Fortaleza are the defending champions.

==Format==
In this season, 12 teams (9 state league champions and best placed teams in the 2022 CBF ranking from Ceará, Bahia and Pernambuco) gained direct entries into the group stage while the other four berths were decided by the Eliminatórias Copa do Nordeste.

For the group stage, the 16 teams were drawn into two groups. Each team will play once against the eight clubs from the other group. Top four teams will qualify for the final stages. Quarter-finals and semi-finals will be played on a single-leg basis and finals will be played on a home-and-away two-legged basis.

==Qualification==

The 2023 Copa do Nordeste qualification (officially the Eliminatórias Copa do Nordeste 2023) was the qualifying tournament of the 2023 Copa do Nordeste. It was played from 5 to 8 January 2023. Sixteen teams competed to decide four places in the Copa do Nordeste. The teams entered in two rounds where the four winners advanced to the Copa do Nordeste.

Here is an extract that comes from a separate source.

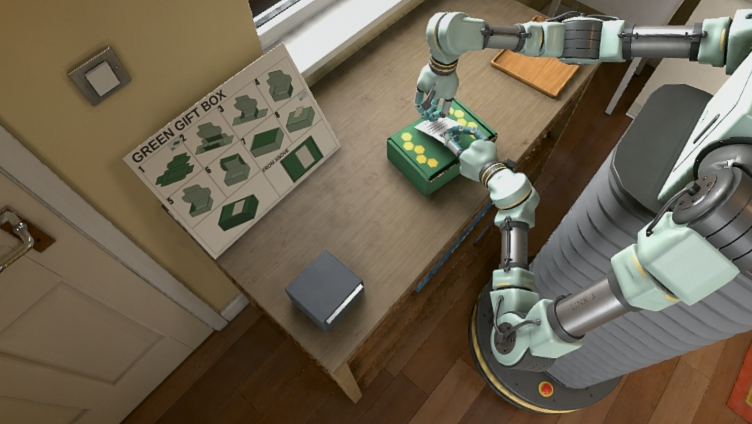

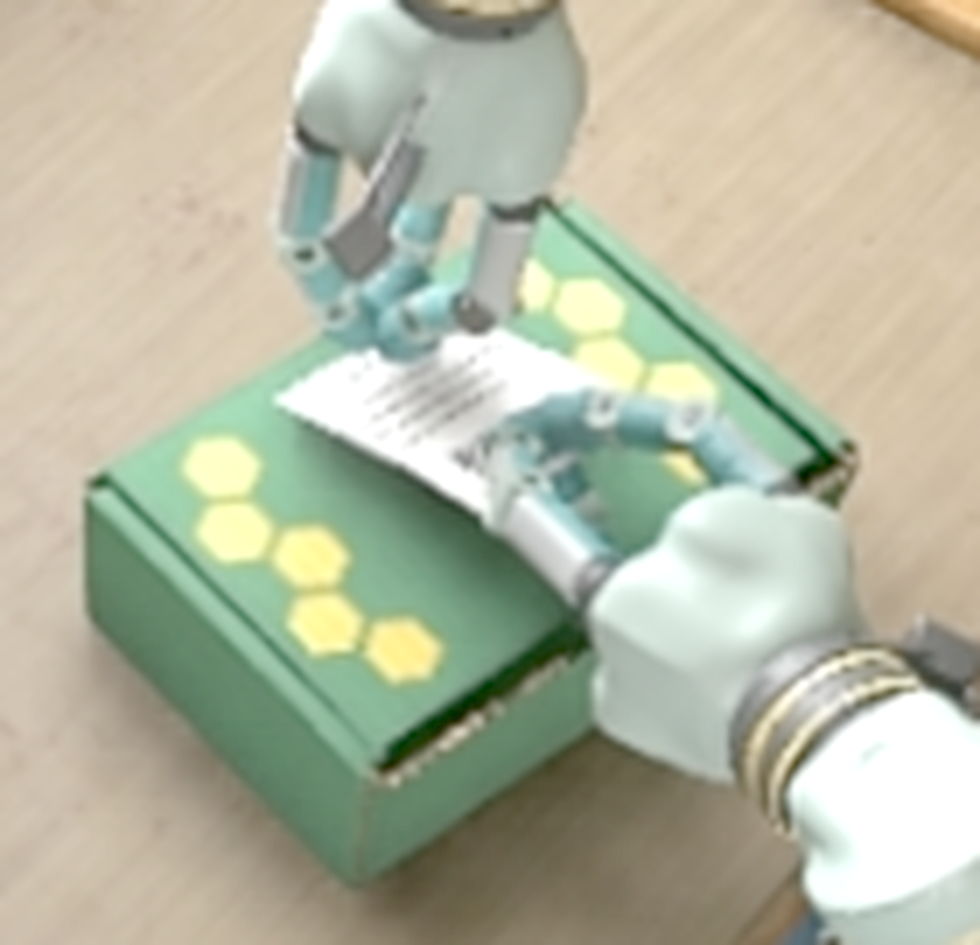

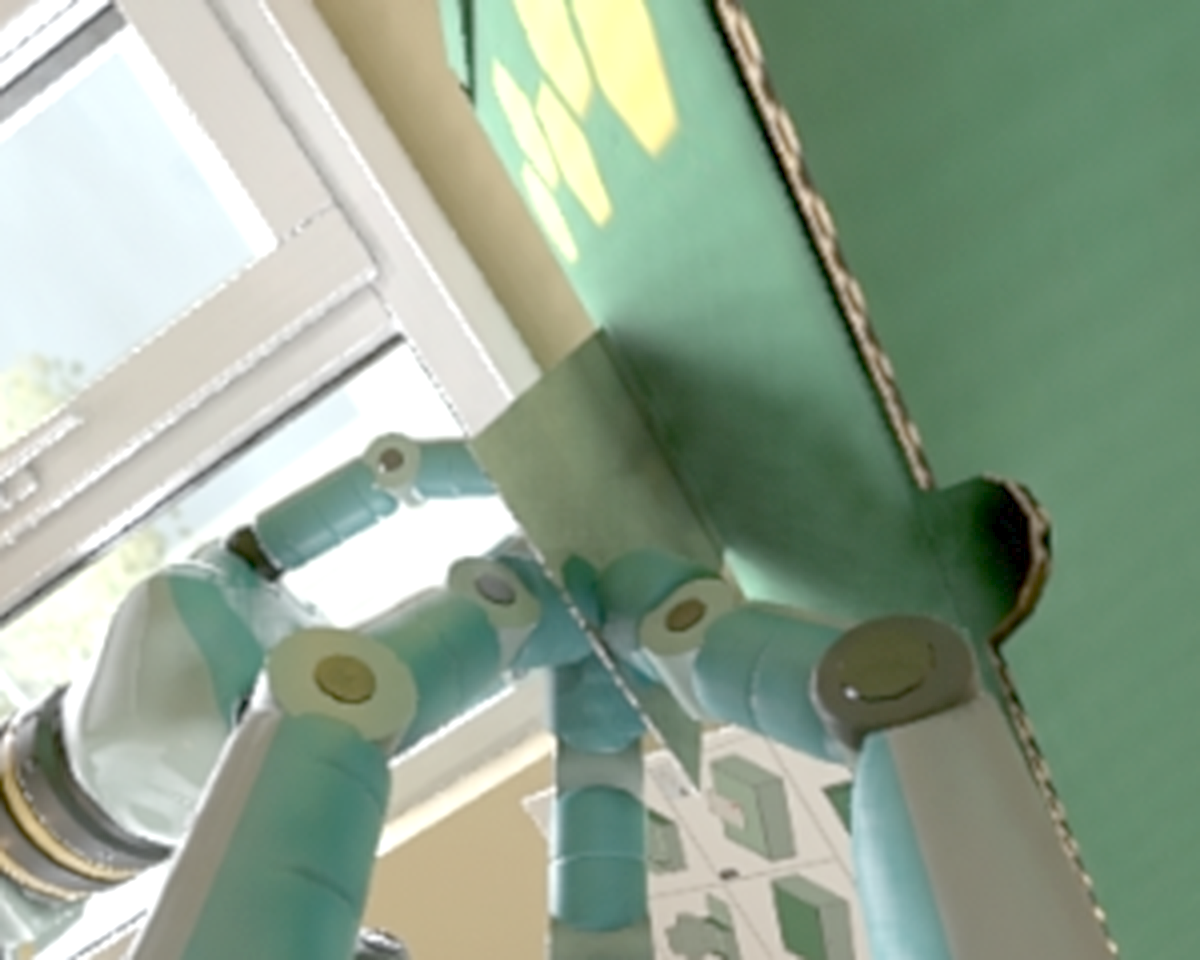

The winners were CSA (Alagoas), Ferroviário (Ceará), Santa Cruz (Pernambuco) and Vitória (Bahia).

==Teams==
The qualified teams are

| Association | Team | Qualification method |
| Alagoas Alagoas 1 + 1 berths | CRB | 2022 Campeonato Alagoano champions |
| CSA | 2023 Copa do Nordeste qualification |
| Bahia Bahia 2 + 1 berths | Atlético de Alagoinhas | 2022 Campeonato Baiano champions |
| Bahia | best placed team in the 2022 CBF ranking not already qualified |
| Vitória | 2023 Copa do Nordeste qualification |
| Ceará Ceará 2 + 1 berths | Fortaleza | 2022 Campeonato Cearense champions |
| Ceará | best placed team in the 2022 CBF ranking not already qualified |
| Ferroviário | 2023 Copa do Nordeste qualification |
| Maranhão Maranhão 1 berth | Sampaio Corrêa | 2022 Campeonato Maranhense champions |
| Paraíba Paraíba 1 berth | Campinense | 2022 Campeonato Paraibano champions |
| Pernambuco Pernambuco 2 + 1 berths | Náutico | 2022 Campeonato Pernambucano champions |
| Sport | best placed team in the 2022 CBF ranking not already qualified |
| Santa Cruz | 2023 Copa do Nordeste qualification |
| Piauí Piauí 1 berth | Fluminense-PI | 2022 Campeonato Piauiense champions |
| Rio Grande do Norte Rio Grande do Norte 1 berth | ABC | 2022 Campeonato Potiguar champions |
| Sergipe Sergipe 1 berth | Sergipe | 2022 Campeonato Sergipano champions |

==Schedule==
The schedule of the competition is as follows.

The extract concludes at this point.